Anne was also heavily involved in the movement to promote Gaelic language and culture – both as musician (she was Gaelic Singing Tutor on fèisean and summer schools in Scotland and the USA, notably many happy years on the University of Stirling’s Heritage of Scotland Summer Schools, where her talented students included Karen Matheson and Màiri MacInnes) and as educationalist, helping to establish Gaelic-medium education in primary schools throughout Scotland. After a Primary Conversion course at Jordanhill College she became supply Gaelic-medium teacher for Strathclyde Regional Council, fitting this around a Masters degree course in Multi-cultural Education at Glasgow University, a research project for Sabhal Mòr Ostaig (Popular Attitudes towards Gaelic Education) and the completion, in record time, of a Ph.D at Glasgow (Gaelic-medium primary education in urban contexts). She went on to work as National Gaelic Education Officer for Comann na Gàidhlig; as writer/producer of programmes like Speaking Our Language and Caraidean for Scottish Television, and eventually as Gaelic Lecturer at the University of Strathclyde, helping to train a new generation of Gaelic-medium teachers.
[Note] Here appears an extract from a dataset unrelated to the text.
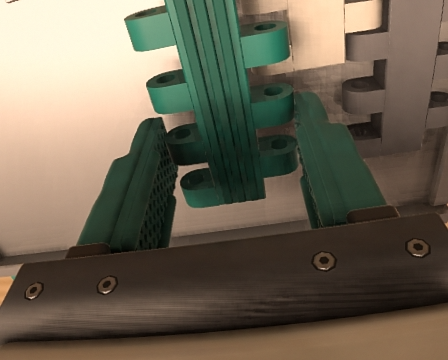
Among the most recent of her many published works and recordings are the CDs White Rose o’ June (the songs of Lady Nairne, 2003), An Long Hirteach (the songs of St Kilda, 2004) and her book Songs of Gaelic Scotland, praised by many as the definitive Gaelic song collection, which was published by Birlinn in 2005 and won the prestigious Ratcliff Prize for “an important contribution by an individual to the study of folklore and folk life in Great Britain and Ireland.” In the same year the Speakers’ Clubs of Great Britain elected her as their UK Speaker of the Year (2005).
She has an Honorary Doctorate from the University of Edinburgh, Honorary Fellowships from the University of the Highlands and Islands, the Royal Incorporation of Architects in Scotland, Rotary International, and the Institute of Scottish Literary Studies; and in 2010 the Scottish Government appointed her their Ambassador for Gaelic. She is extremely grateful to Hands up for Trad for inducting her as a performer into the Traditional Music Hall of Fame (2012) and for recognising her Services to Gaelic in 2022. But her greatest reward of all has undoubtedly been to see her daughters, and latterly two grandsons, enjoying to the full the benefits of Gaelic-medium Education.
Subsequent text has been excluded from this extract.